「合唱ができるまで」
「合唱ができるまで」という映画を観る。
びっくりした。
本当に「合唱ができるまで」の話だった。
ところはパリのアマチュア合唱団の稽古場。
教会でのミサ・コンサートの本番に向けての稽古が始まる。
何の説明もなく、ナレーションも入らず延々稽古場の風景がうつしだされる。
日本のドキュメンタリーのように、誰かを中心に描くとかいうのもなし。
とにかく、本当に時には厳しく、時にはだらだらとした練習風景が続くのみ。
最初は本当にどうしようかと思った。
こんなの観て楽しいのだろうか・・・
しかし、まず指揮者のクレール・マルシャン先生という女性の指導力に引き込まれる。
年代もばらばら。100人くらいいる。
全員がやる気満々というわけにはいかない。
最初は、ついていけないのか歌っていない大人、集中力がすぐになくなる子供もいる。
能力もばらばら。
大丈夫?と思うようなへろへろした声、不協和音・・・
先生はお手本を歌い(上手すぎ)、時には楽譜なしで、徐々にみごとに合唱を作り上げていく。
年齢別に分かれて少人数でパート練習。
「あれ?このパートは一人しか来てないの?」
なんてこともある。
へろへろのテナー(男性パートの高い声の方)
自信なさげな歌声。
それが数分の練習で、時に、奇跡のようなみごとなハーモニーを作り出す。
他の先生の指導力も素晴らしい。
みごとにふらふらしている子供や、大人たちをひきつけていく。
「こういう曲を歌う時の問題点はわれわれの生活と歌詞がかけはなれていること。
でも、想像力で補わなければ」
芝居も一緒ですね。
小さい子たちに先生が言う。
「もっと楽しそうに歌って」
子供が答える。
「楽しくなくても?」
ううん。リアル。
「復習していないのね」
と怒られていたり・・・
発声方法もユニーク。
音楽の時間によくやった、音階を順番に歌うのはやらないんですね。(カットされていたのかもしれないが)

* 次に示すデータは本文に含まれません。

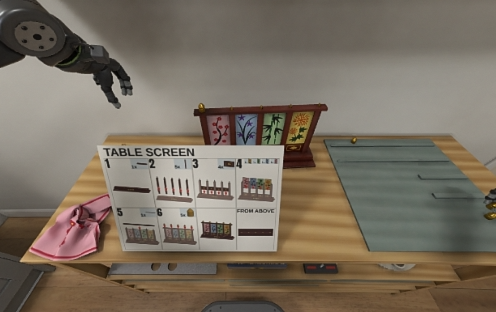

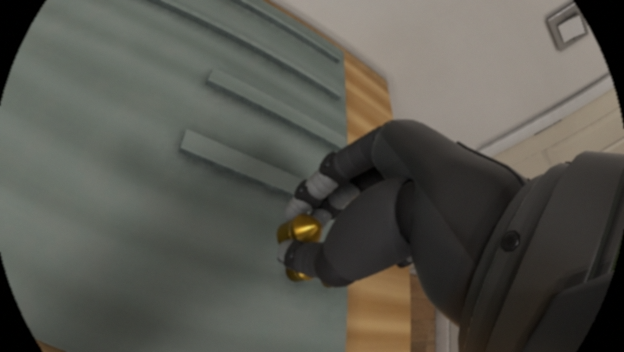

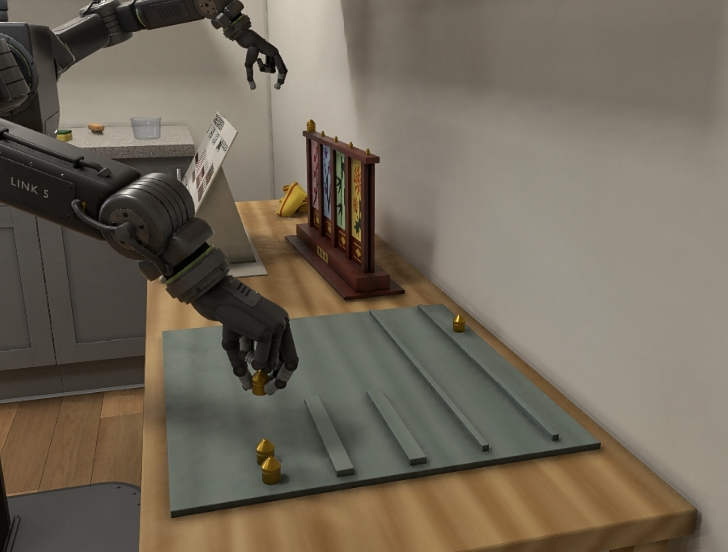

手を使ってハミングしたり、なんだか楽しそうな発声練習ばかりだった。
顔を手を使ってマッサージしている姿なんかもアップで映し出される。
演奏のオーケストラも素人で、その人たちも教えなければいけない。
本当に大変そうだった。
本番が近づくにつれ、時間との戦いにあせる指導者。
それでも、やっぱり本番の歌声は素晴らしい。
と思ったら、テロップが流れて本番の様子は短い一曲だけで唐突に映画が終わってしまった。
本当に「合唱ができるまで」だ。
こんな合唱団に入りたい!
こんな風に合唱に出会いたかったと、切に思った。